We’ve been doing our best to cover the progress of the MSL Curiosity space rover ever since NASA began to work on it a couple of years ago, so it’s about time we gave a full overview of the machine.
MLS (Mars Science Laboratory) Curiosity is the most sophisticated machine that mankind has sent to the red planet so far.
The jet-propulsed machine touched down yesterday and NASA even provided a stop-motion video of the last two minutes of descent.

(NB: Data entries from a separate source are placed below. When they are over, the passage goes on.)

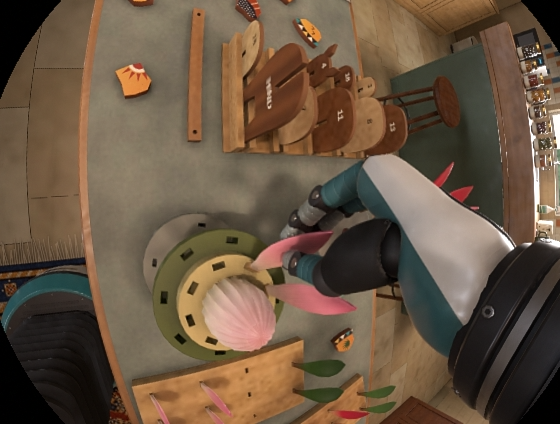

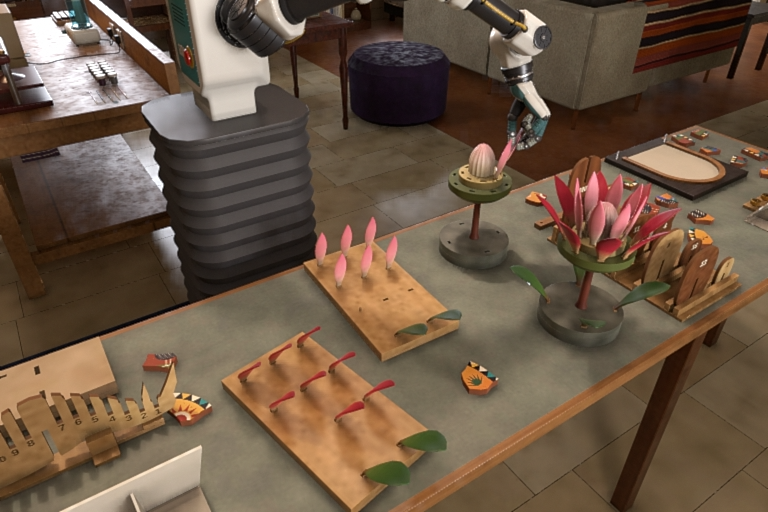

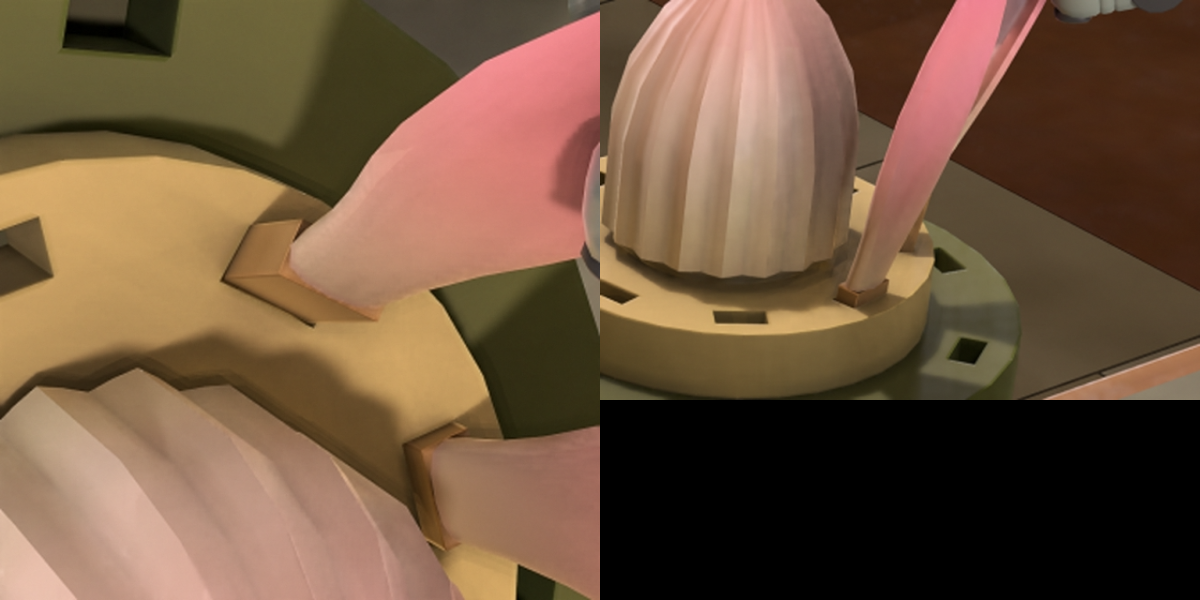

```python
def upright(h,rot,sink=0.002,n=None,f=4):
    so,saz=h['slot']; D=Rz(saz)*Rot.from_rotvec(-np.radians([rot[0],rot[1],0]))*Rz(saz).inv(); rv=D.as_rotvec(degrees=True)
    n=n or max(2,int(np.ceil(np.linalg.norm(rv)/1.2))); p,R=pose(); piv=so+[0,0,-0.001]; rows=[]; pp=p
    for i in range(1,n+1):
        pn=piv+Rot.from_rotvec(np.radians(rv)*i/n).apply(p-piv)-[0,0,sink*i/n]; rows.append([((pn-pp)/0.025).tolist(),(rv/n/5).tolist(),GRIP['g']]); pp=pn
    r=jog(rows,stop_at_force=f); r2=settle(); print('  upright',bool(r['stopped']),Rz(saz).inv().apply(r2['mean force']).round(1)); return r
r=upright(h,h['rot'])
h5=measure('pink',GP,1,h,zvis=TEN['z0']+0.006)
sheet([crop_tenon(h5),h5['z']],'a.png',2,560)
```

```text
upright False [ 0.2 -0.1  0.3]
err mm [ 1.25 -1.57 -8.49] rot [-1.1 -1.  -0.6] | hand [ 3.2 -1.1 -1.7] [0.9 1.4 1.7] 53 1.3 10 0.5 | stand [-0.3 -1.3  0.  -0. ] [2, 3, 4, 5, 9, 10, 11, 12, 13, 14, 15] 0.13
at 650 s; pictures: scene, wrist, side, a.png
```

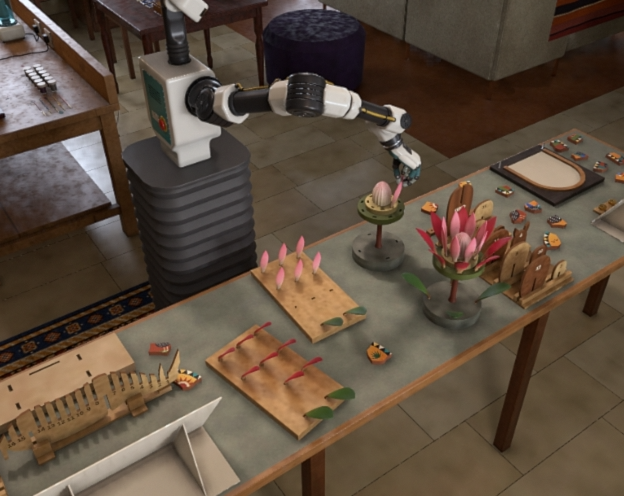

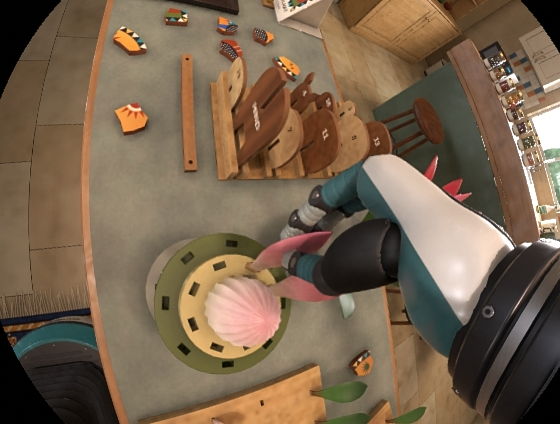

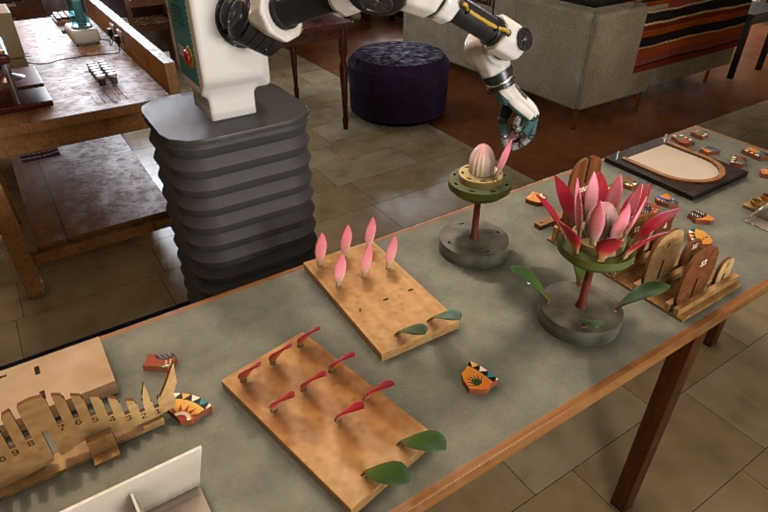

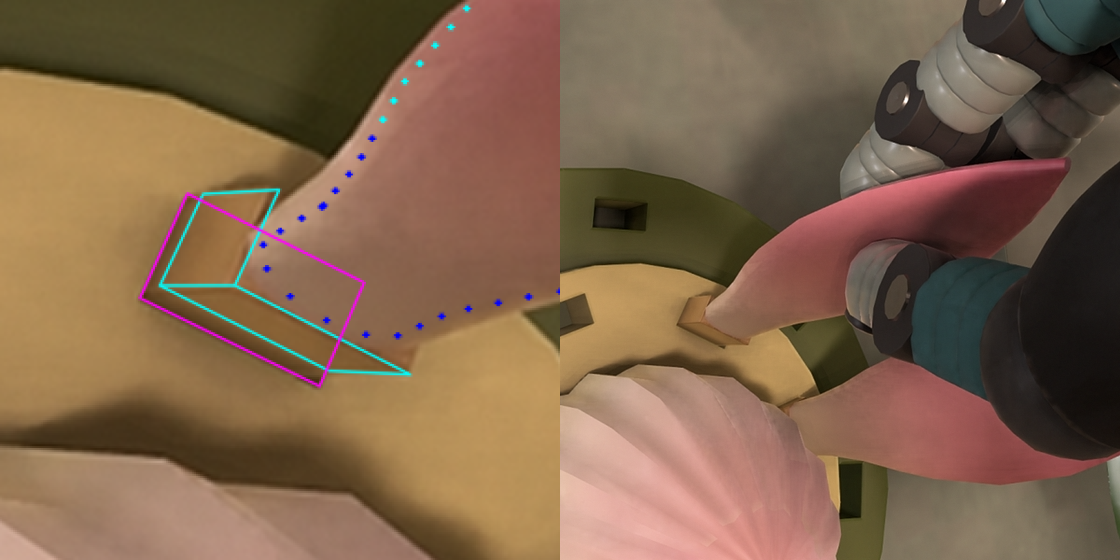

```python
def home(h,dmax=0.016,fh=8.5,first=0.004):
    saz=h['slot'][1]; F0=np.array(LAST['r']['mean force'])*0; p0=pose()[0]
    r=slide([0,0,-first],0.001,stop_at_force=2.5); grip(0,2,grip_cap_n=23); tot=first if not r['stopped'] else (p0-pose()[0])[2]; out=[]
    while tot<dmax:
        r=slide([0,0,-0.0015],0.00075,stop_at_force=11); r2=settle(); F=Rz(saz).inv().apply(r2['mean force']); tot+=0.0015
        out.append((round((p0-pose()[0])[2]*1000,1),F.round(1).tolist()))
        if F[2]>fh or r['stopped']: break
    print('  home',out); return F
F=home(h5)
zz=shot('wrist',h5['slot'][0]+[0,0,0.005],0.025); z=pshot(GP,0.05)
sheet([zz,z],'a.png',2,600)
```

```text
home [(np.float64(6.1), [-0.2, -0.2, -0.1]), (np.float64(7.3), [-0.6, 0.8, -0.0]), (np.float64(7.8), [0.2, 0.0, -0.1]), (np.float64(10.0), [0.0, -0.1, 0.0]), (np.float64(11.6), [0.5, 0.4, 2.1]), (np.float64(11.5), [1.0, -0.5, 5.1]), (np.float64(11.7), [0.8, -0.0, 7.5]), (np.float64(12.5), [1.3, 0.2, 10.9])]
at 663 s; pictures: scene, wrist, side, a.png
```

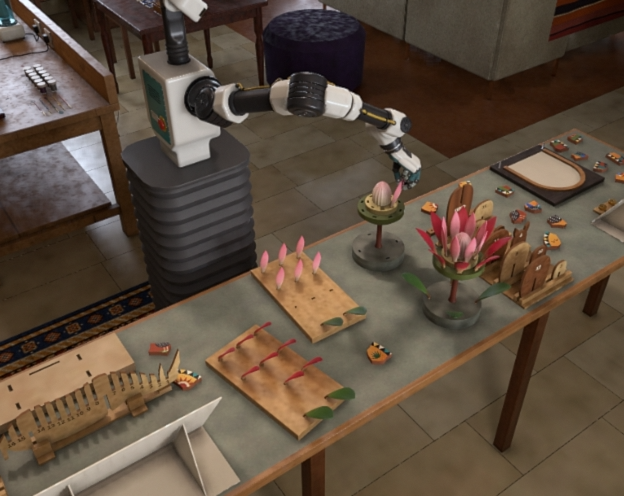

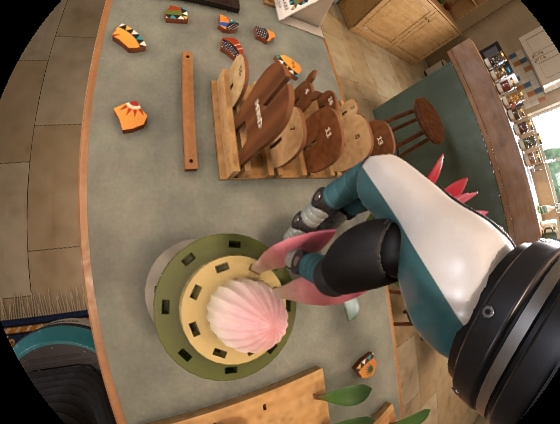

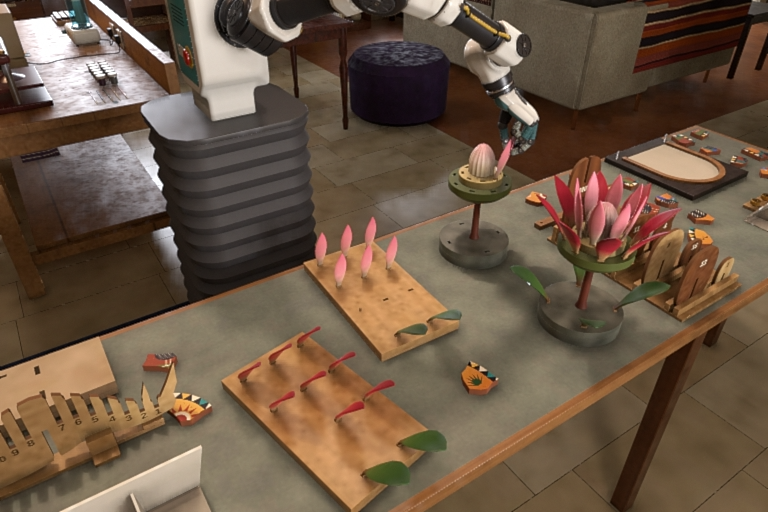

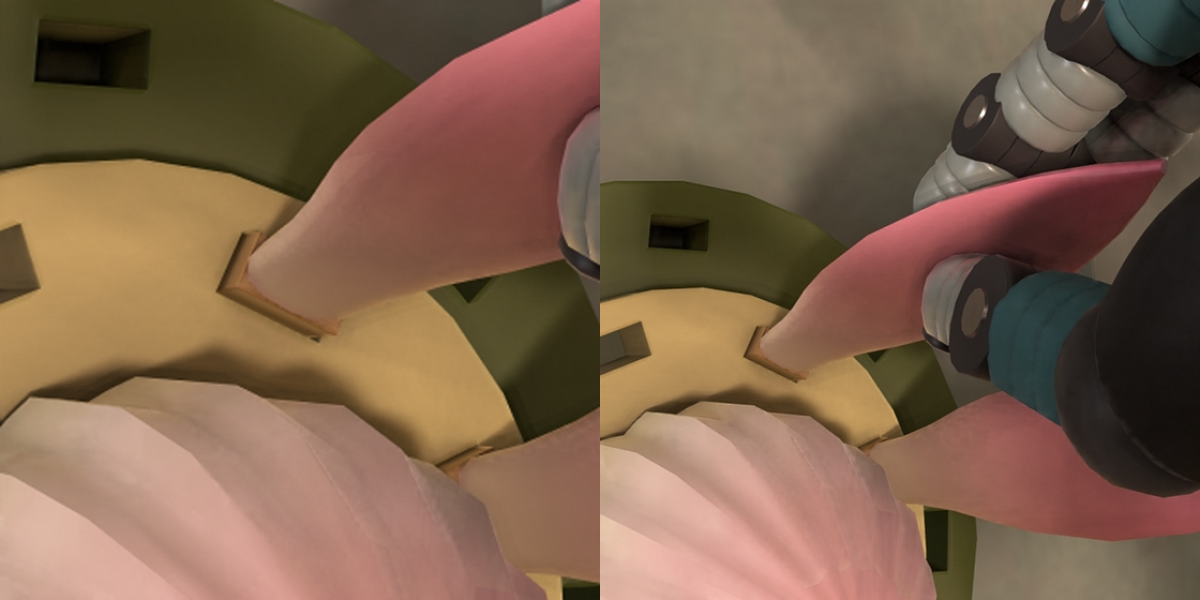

For the next two years, NASA will have it investigate the central mountain in the Gale Crater, which is more than 5km high. The rover will search for evidence that the Mars environment might have sustained microbial life at some point in the past.
So now we may as well see just how that creature will be sending scientific data gathered by the on-board science lab.
The single-board computer acting as the heart of the 900 kg (2,000 lb) rover is a RAD750 system produced by BAE.
The CPU, Apple-made, is a PowerPC 750 (PowerPC G3 for owners of Macs) of 200 MHz, hundreds of times faster than the microprocessors used in previous unmanned space missions.
The chip is backed by 256 MB of RAM and 2 GB of flash storage, which holds the video and other data before transmissions to Earth are carried out.
RAD750 is one of the most popular on-board platforms for spacecraft, which is ironic because it doesn’t even come close to the computing prowess of Sci Fi computers. It does have a good temperature resistance though (-55 to 70 degrees Celsius) and can survive radiation levels of up to 1,000 gray.
Knowing how thin Mars’ atmosphere is, and the consequent abundance of solar radiation, this likely played a great part in NASA’s choice. NASA even included a second RAD750, for redundancy, even though the exterior of Curiosity should protect against temperatures and radiation well enough.
As for power generation, the explorer has a 2000-watt plutonium-based radioisotope thermoelectric generator, which outputs 125 Watts.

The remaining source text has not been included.